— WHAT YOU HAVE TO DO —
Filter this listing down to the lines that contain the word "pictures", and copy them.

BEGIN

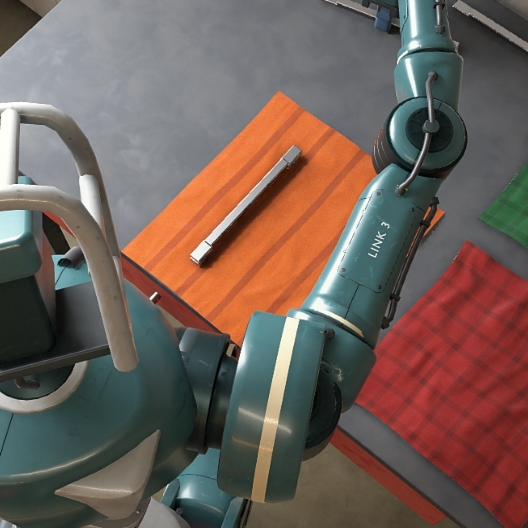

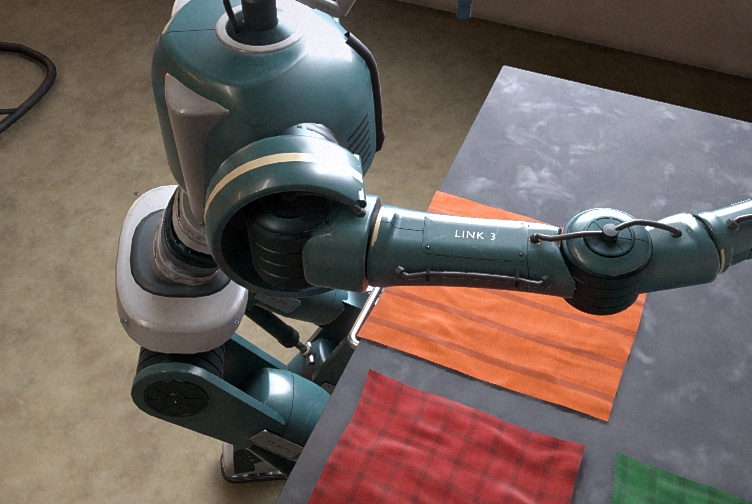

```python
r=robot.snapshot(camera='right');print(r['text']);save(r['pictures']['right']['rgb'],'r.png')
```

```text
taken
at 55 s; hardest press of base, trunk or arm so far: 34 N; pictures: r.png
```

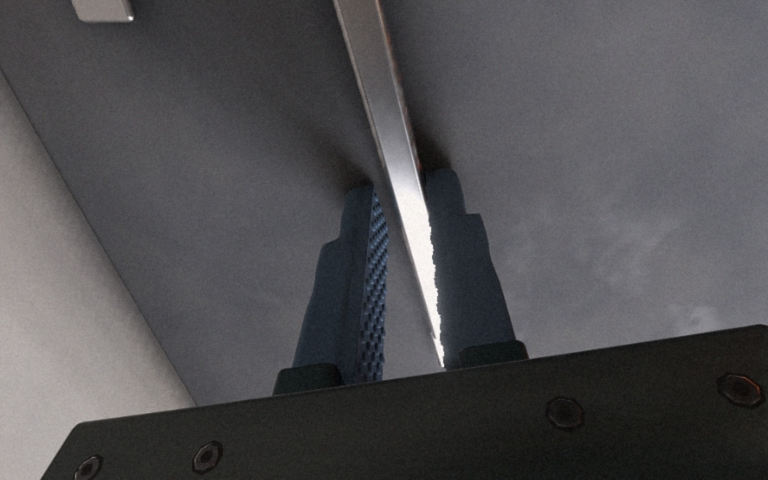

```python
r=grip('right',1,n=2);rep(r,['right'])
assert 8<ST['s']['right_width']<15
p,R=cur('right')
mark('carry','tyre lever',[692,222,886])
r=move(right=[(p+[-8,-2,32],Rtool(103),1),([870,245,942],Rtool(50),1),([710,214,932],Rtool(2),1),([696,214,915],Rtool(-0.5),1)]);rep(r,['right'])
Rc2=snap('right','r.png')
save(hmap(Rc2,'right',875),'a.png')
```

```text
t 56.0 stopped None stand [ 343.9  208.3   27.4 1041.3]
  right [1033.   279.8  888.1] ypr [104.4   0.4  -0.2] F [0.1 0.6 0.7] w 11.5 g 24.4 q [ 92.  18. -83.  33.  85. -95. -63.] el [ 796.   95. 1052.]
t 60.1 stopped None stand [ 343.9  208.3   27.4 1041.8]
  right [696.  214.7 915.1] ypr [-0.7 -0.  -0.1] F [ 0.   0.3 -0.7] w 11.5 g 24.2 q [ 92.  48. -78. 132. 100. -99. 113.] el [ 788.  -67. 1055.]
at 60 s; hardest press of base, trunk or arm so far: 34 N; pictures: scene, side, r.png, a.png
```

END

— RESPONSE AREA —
r=robot.snapshot(camera='right');print(r['text']);save(r['pictures']['right']['rgb'],'r.png')
at 55 s; hardest press of base, trunk or arm so far: 34 N; pictures: r.png
at 60 s; hardest press of base, trunk or arm so far: 34 N; pictures: scene, side, r.png, a.png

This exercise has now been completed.